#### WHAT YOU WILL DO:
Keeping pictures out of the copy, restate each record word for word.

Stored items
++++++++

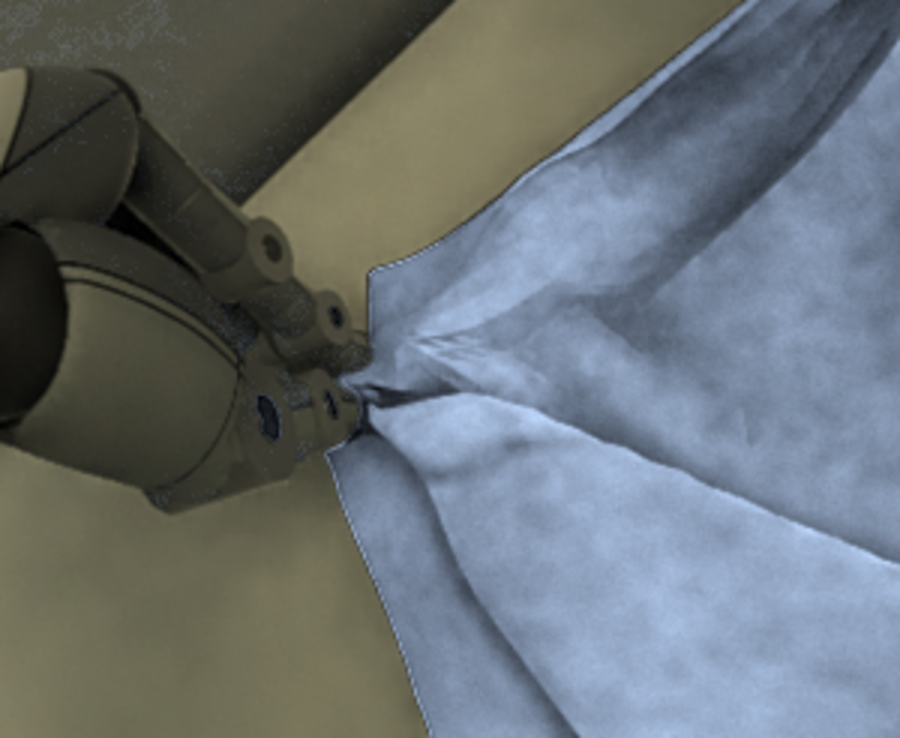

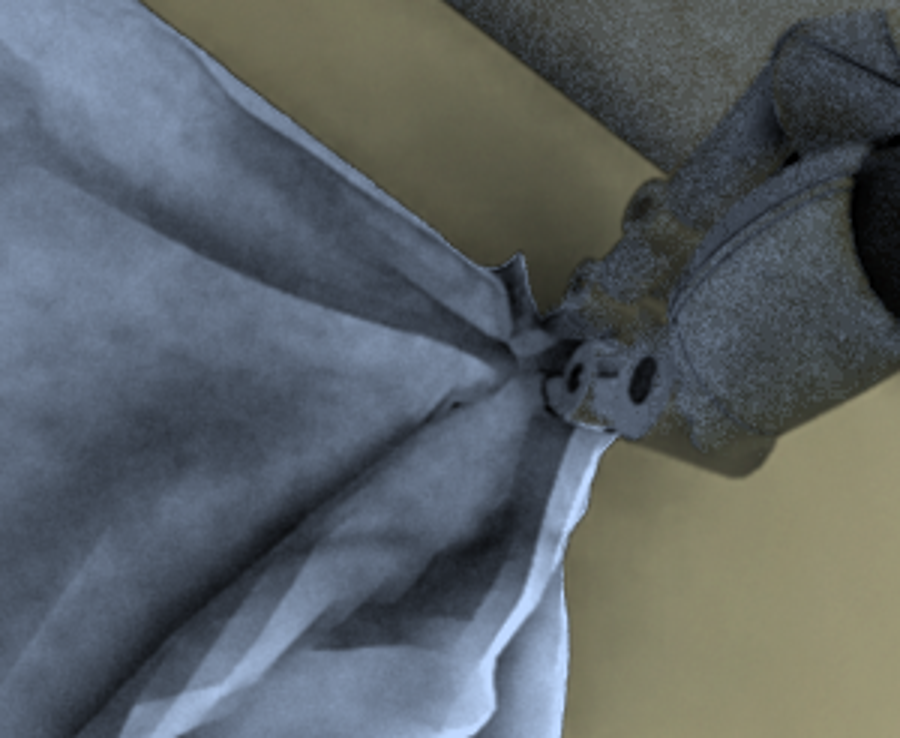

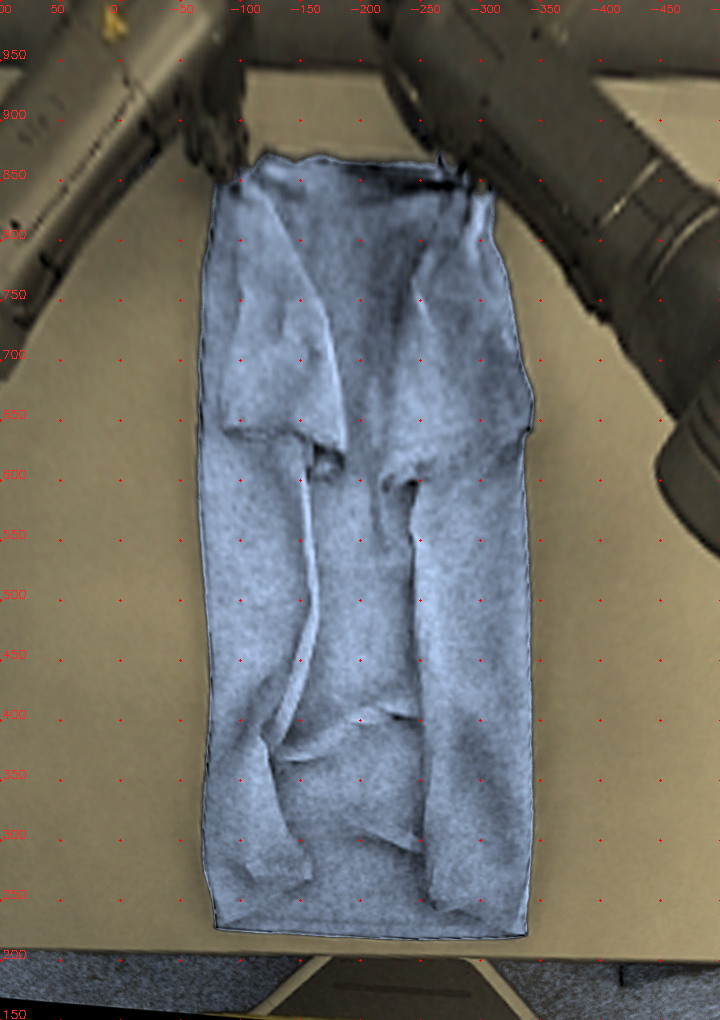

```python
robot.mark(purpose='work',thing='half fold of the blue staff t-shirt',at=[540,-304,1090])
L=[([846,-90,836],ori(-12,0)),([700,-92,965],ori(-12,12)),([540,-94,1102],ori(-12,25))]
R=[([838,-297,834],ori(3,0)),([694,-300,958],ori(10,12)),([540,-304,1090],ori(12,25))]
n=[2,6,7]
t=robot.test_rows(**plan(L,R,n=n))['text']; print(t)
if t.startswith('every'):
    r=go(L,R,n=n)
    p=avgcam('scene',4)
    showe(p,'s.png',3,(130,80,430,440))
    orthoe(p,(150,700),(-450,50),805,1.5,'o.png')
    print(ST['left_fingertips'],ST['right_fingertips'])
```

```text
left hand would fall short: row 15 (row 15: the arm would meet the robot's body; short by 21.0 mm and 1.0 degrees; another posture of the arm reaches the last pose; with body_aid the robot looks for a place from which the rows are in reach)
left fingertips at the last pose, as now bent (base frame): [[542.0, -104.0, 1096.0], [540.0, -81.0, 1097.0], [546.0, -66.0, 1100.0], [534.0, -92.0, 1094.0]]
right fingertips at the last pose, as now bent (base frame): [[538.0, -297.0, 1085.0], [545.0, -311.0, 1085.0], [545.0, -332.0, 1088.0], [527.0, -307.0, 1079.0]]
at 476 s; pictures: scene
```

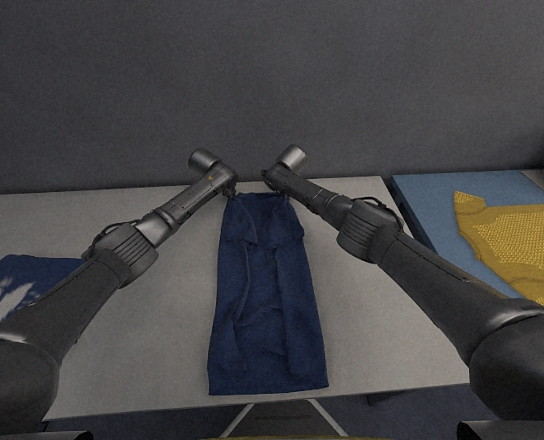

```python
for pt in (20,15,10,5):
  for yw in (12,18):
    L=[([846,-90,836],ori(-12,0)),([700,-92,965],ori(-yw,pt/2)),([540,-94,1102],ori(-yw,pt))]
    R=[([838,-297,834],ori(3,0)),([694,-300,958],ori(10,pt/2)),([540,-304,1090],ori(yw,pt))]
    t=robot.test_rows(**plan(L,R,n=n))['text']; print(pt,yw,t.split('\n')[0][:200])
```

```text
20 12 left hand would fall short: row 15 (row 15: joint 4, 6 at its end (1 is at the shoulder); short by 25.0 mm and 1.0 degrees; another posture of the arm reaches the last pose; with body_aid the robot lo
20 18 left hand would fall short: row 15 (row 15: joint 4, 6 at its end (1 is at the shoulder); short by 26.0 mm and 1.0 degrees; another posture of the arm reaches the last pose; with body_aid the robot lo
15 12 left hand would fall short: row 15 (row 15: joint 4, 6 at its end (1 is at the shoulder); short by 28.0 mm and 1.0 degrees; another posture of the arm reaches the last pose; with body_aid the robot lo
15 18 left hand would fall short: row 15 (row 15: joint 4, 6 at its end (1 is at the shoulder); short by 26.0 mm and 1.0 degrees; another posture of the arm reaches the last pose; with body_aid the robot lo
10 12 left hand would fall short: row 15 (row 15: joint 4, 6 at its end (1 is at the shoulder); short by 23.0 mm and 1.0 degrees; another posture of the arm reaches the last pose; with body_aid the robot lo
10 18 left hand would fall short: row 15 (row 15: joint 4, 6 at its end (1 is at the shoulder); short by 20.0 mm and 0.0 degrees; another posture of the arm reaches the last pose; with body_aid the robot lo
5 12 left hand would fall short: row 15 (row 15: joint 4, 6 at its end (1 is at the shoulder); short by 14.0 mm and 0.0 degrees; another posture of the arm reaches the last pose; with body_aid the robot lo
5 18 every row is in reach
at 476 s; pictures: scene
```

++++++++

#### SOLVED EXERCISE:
```python
robot.mark(purpose='work',thing='half fold of the blue staff t-shirt',at=[540,-304,1090])
L=[([846,-90,836],ori(-12,0)),([700,-92,965],ori(-12,12)),([540,-94,1102],ori(-12,25))]
R=[([838,-297,834],ori(3,0)),([694,-300,958],ori(10,12)),([540,-304,1090],ori(12,25))]
n=[2,6,7]
t=robot.test_rows(**plan(L,R,n=n))['text']; print(t)
if t.startswith('every'):
    r=go(L,R,n=n)
    p=avgcam('scene',4)
    showe(p,'s.png',3,(130,80,430,440))
    orthoe(p,(150,700),(-450,50),805,1.5,'o.png')
    print(ST['left_fingertips'],ST['right_fingertips'])
```

```text
left hand would fall short: row 15 (row 15: the arm would meet the robot's body; short by 21.0 mm and 1.0 degrees; another posture of the arm reaches the last pose; with body_aid the robot looks for a place from which the rows are in reach)
left fingertips at the last pose, as now bent (base frame): [[542.0, -104.0, 1096.0], [540.0, -81.0, 1097.0], [546.0, -66.0, 1100.0], [534.0, -92.0, 1094.0]]
right fingertips at the last pose, as now bent (base frame): [[538.0, -297.0, 1085.0], [545.0, -311.0, 1085.0], [545.0, -332.0, 1088.0], [527.0, -307.0, 1079.0]]
at 476 s; pictures: scene
```


```python
for pt in (20,15,10,5):
  for yw in (12,18):
    L=[([846,-90,836],ori(-12,0)),([700,-92,965],ori(-yw,pt/2)),([540,-94,1102],ori(-yw,pt))]
    R=[([838,-297,834],ori(3,0)),([694,-300,958],ori(10,pt/2)),([540,-304,1090],ori(yw,pt))]
    t=robot.test_rows(**plan(L,R,n=n))['text']; print(pt,yw,t.split('\n')[0][:200])
```

```text
20 12 left hand would fall short: row 15 (row 15: joint 4, 6 at its end (1 is at the shoulder); short by 25.0 mm and 1.0 degrees; another posture of the arm reaches the last pose; with body_aid the robot lo
20 18 left hand would fall short: row 15 (row 15: joint 4, 6 at its end (1 is at the shoulder); short by 26.0 mm and 1.0 degrees; another posture of the arm reaches the last pose; with body_aid the robot lo
15 12 left hand would fall short: row 15 (row 15: joint 4, 6 at its end (1 is at the shoulder); short by 28.0 mm and 1.0 degrees; another posture of the arm reaches the last pose; with body_aid the robot lo
15 18 left hand would fall short: row 15 (row 15: joint 4, 6 at its end (1 is at the shoulder); short by 26.0 mm and 1.0 degrees; another posture of the arm reaches the last pose; with body_aid the robot lo
10 12 left hand would fall short: row 15 (row 15: joint 4, 6 at its end (1 is at the shoulder); short by 23.0 mm and 1.0 degrees; another posture of the arm reaches the last pose; with body_aid the robot lo
10 18 left hand would fall short: row 15 (row 15: joint 4, 6 at its end (1 is at the shoulder); short by 20.0 mm and 0.0 degrees; another posture of the arm reaches the last pose; with body_aid the robot lo
5 12 left hand would fall short: row 15 (row 15: joint 4, 6 at its end (1 is at the shoulder); short by 14.0 mm and 0.0 degrees; another posture of the arm reaches the last pose; with body_aid the robot lo
5 18 every row is in reach
at 476 s; pictures: scene
```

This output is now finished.